Thanks for the questions.

Operator

Our next question comes from the line of Amit Mehrotra with Deutsche Bank. Please proceed with your questions.

Amit Mehrotra — Deutsche Bank — Analyst

Thanks, operator. Hi, everybody. Thanks for taking the question. Jennifer, I didn’t fully catch your comment around the OR for the second quarter. Did you say it was going to be down year-over-year, were you comparing it sequentially, I wasn’t exactly — I don’t think I understood exactly what you were saying there?

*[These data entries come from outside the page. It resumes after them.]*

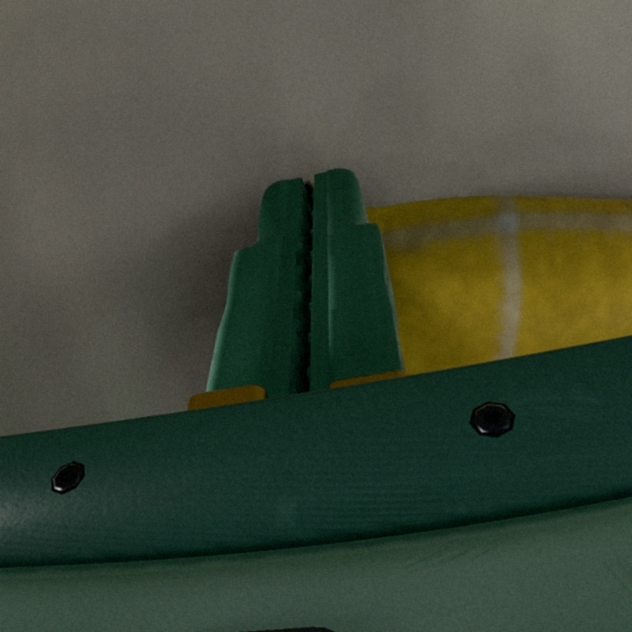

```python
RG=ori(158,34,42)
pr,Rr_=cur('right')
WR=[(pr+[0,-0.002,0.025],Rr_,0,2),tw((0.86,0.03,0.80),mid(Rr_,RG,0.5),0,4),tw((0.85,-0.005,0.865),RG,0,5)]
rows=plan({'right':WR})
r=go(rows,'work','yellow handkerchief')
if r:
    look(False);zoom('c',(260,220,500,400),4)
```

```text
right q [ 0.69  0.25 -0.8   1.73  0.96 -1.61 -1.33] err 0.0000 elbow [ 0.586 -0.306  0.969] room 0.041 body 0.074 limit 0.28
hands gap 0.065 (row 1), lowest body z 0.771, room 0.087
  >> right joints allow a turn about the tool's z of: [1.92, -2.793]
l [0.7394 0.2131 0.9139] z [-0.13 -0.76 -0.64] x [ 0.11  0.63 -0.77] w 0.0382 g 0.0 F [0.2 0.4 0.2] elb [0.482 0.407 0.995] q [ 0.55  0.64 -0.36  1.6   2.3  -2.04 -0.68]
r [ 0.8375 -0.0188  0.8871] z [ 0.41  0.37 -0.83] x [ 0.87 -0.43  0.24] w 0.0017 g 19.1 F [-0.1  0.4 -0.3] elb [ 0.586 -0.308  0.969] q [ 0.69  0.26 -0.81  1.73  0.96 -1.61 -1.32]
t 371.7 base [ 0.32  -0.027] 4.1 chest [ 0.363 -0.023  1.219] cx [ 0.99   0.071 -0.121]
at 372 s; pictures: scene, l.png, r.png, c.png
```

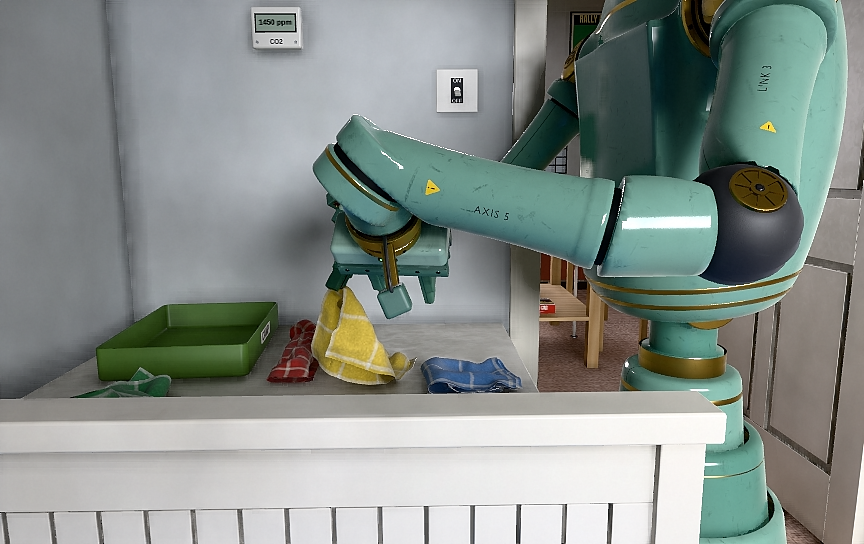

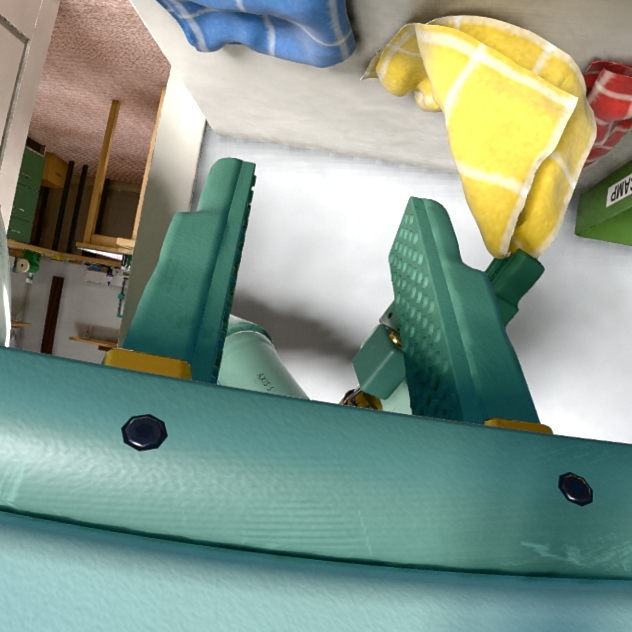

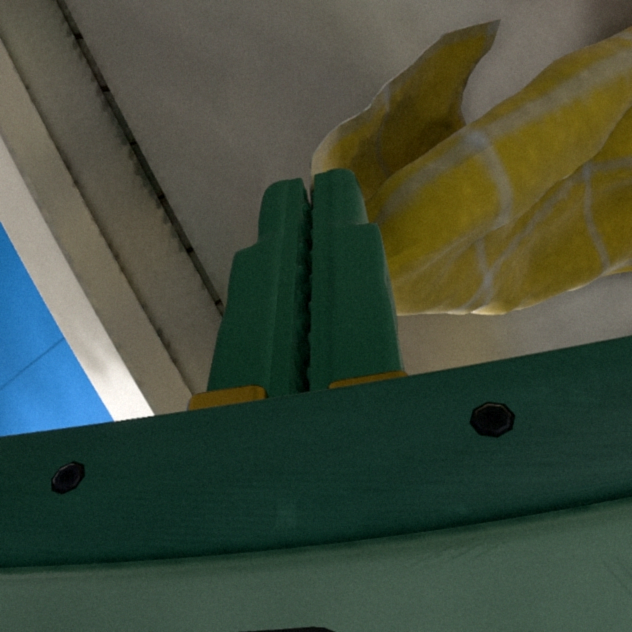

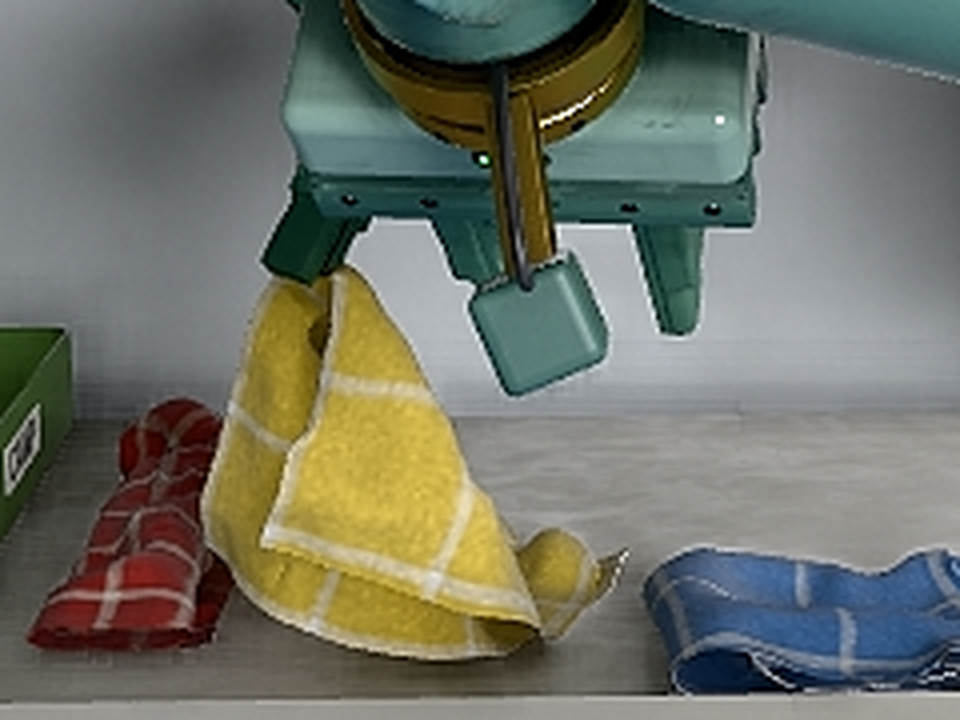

Jennifer L. Hamann — Executive Vice President and Chief Financial Officer

Thanks, Amit. No, my comment wasn’t on a year-over-year basis in saying that with volume declines that we’re expecting of this magnitude, so down 25% or so. It’s unlikely that we would be able to improve our operating ratio in the quarter, it was a quarter only comment on a year-over-year basis.

Amit Mehrotra — Deutsche Bank — Analyst

Right. Okay. Got it. Okay. That makes sense. Thanks for the clarification. And then, Jim, I just want to come back to Allison’s question really quickly, obviously, the 25% decline in volume, it’s a bit unique, I guess, in the quarter because the decline in revenue is so significant but also kind of short-lived, which introduces a whole host of other dynamics in terms of how you manage labor and other costs in the business that might need to ramp back up. So, if you can just talk to us, how you manage that, I mean, it’s basically PSR is important, but — and thank God, you guys did it in the context of what’s happening currently. But is the second quarter is just going to like reflect more of a normal kind of 50%, 60% decremental margin quarter because a lot of those costs that you would normally have to structurally kind of move away has to remain because you have to prepare for the hopefully V-shaped recovery on the other side. Just help us think about how you manage through this dynamic that’s a little bit unique?

Jim V. Vena — Chief Operating Officer – Union Pacific Railroad

Well, listen that was a multi-person answer question, I think, Jennifer wants to jump in. But let me just start with what I see. You can see that we’re high double-digit drop in the number of employees already versus where the business dropped. And so it gives us a chance to be able to be there and that’s why the comment the way I answered to Allison’s question, I’m very comfortable that at this place I don’t know what’s going to happen to the business. I’m open for a big V coming back, but who knows.

So we are prepared and preparing to make sure that we do not set ourselves up that if the business comes back in quicker than some people think that we’re prepared for it. So that’s why the way we parked on locomotives. We’ve got lots of locomotives. I don’t even what to talk about how many we’ve got parked right now, it’s so many. I worry more about the productivity number that’s out there, that’s what’s real key is how many.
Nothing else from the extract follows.